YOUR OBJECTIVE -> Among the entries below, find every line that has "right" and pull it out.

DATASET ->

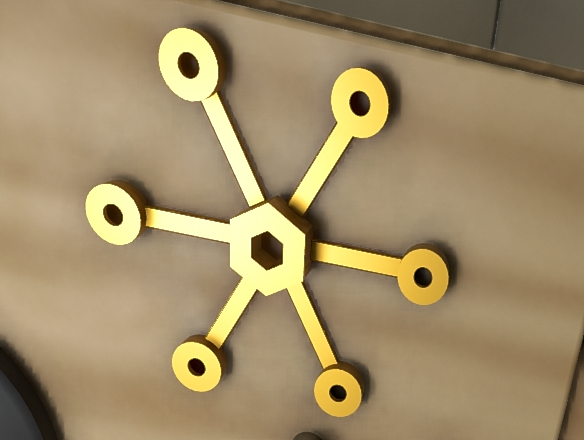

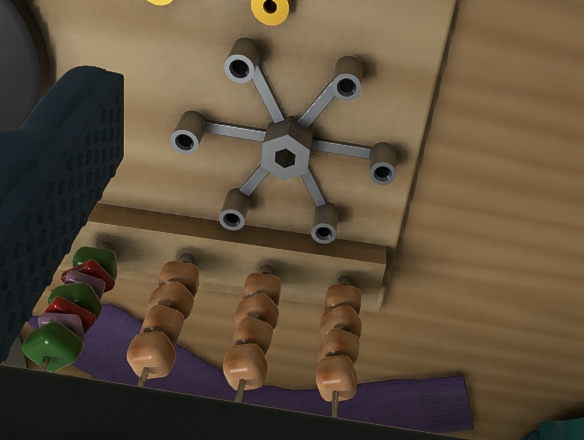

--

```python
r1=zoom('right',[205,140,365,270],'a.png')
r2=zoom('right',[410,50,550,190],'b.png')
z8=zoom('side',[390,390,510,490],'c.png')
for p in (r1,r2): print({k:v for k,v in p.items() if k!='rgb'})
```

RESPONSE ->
r1=zoom('right',[205,140,365,270],'a.png')
r2=zoom('right',[410,50,550,190],'b.png')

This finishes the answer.